Here we have a drink() function that either accepts something `Copyable` OR non-Copyable (uh, I mean, `~Copyable`) and either consumes it...or doesn't? That seems to me like a fountain for logic errors if the function behaves completely differently with the same signature (which is, in fact, explicitly labeled `consuming`). It seems like it should not just compile if you try to call this with a `Copyable` type like Water, but it does.
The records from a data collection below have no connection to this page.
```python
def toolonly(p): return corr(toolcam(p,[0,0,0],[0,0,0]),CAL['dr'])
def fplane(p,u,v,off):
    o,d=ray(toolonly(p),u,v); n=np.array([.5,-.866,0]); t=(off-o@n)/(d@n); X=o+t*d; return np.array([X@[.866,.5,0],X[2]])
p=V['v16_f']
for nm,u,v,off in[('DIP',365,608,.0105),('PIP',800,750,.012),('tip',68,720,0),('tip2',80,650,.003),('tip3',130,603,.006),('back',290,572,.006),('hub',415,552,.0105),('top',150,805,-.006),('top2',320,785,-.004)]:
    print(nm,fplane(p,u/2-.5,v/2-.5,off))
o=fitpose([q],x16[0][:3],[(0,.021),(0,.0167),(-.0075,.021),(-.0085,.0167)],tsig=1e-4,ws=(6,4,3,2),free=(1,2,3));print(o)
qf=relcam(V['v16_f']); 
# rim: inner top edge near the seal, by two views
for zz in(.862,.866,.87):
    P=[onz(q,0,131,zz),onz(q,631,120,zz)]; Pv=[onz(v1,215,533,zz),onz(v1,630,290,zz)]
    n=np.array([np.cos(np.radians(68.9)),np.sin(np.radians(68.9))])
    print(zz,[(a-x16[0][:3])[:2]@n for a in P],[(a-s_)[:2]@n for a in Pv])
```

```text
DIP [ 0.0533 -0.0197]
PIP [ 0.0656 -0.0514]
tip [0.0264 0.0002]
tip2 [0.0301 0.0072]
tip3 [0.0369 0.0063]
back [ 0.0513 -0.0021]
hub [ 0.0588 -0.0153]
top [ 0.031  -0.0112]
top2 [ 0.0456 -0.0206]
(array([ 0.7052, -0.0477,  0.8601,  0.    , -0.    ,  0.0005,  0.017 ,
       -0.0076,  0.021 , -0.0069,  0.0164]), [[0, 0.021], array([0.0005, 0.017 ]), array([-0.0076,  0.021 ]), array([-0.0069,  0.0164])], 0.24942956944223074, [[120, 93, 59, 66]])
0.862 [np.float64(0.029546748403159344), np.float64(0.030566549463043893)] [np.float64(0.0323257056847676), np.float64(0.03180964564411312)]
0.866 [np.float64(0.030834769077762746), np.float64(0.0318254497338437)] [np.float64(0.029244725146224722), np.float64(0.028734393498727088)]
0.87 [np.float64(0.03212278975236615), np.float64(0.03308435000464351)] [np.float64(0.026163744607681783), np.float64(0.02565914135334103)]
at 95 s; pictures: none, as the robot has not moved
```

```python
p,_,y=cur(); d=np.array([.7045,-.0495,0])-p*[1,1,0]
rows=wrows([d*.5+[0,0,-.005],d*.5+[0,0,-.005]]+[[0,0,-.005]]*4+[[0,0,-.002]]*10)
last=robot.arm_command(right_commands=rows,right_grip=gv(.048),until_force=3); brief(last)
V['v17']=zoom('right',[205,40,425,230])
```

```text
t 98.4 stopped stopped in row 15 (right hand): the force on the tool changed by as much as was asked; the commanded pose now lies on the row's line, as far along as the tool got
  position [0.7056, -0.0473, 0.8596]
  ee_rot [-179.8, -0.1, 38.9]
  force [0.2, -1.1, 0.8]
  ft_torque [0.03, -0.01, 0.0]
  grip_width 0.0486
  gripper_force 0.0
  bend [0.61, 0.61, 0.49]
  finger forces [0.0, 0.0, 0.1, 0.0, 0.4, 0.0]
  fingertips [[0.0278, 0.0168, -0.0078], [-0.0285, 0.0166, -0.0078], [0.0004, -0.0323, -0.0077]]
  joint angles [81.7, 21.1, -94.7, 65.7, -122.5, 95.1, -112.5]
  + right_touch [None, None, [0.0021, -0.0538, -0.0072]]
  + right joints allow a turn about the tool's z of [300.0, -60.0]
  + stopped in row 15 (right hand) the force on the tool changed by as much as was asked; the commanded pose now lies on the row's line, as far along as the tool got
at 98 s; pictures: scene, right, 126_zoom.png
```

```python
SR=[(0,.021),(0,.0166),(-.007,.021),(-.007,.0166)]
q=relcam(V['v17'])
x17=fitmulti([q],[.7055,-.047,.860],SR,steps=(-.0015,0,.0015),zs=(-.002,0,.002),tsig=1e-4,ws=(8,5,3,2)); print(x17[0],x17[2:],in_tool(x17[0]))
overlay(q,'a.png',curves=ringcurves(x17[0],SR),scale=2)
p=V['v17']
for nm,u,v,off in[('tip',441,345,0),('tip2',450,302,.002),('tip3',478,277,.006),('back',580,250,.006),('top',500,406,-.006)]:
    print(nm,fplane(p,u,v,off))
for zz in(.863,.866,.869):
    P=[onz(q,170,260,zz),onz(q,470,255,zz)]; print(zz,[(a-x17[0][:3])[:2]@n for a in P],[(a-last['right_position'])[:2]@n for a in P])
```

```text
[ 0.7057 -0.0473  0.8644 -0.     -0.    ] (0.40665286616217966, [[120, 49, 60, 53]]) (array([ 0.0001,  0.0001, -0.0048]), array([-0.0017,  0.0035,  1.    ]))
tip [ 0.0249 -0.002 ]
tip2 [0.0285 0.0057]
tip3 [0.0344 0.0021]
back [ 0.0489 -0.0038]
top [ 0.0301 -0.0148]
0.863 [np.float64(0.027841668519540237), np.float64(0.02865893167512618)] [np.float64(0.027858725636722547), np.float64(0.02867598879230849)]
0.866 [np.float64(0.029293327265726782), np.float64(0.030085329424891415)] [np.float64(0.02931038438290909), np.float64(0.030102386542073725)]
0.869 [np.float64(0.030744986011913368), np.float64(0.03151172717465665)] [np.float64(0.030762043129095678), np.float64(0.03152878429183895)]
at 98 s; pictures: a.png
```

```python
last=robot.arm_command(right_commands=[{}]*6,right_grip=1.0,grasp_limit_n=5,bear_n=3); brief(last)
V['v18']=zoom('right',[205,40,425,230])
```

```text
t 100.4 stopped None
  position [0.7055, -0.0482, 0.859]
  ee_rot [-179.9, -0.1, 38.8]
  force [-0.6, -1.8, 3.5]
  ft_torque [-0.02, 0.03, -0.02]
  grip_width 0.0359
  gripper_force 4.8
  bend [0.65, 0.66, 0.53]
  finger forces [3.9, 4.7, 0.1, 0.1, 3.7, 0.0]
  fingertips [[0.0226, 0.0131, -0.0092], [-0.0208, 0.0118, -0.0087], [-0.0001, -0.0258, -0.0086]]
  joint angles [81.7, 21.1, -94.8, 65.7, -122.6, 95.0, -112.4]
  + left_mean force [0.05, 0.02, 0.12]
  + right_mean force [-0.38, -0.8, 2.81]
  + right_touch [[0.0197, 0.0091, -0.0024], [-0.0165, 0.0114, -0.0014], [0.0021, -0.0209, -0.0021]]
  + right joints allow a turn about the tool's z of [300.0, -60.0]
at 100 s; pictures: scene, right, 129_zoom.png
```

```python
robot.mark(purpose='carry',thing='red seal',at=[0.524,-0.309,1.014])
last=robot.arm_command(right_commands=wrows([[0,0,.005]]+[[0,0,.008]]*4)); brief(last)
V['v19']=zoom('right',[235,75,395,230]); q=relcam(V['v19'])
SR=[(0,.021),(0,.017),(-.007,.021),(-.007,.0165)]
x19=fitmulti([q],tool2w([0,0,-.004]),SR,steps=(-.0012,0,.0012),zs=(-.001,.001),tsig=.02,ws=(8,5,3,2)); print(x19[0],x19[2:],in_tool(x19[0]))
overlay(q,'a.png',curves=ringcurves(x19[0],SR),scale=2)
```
The syntax for representing this complex and weird concept of "maybe consuming" being `consuming some Drinkable & ~Copyable` is also just totally gross. Why are we using bitwise operation syntax for some weird and logically incoherent kludge? We cannot apply these & and ~ operators indiscriminately, and they do not mean the same thing that they logically mean in any other context, but this function definition definitely implies that they do.
The issue is that `~Copyable` is basically an anti-protocol.
With a generics definition like `some Drinkable` you are _restricting_ the set of suitable types (from any type to only the ones implementing `Drinkable`) which then _expands_ the available functionality (the method use() becomes available). From the perspective of type `Water`, it's conformance to `Drinkable` expands the functionality.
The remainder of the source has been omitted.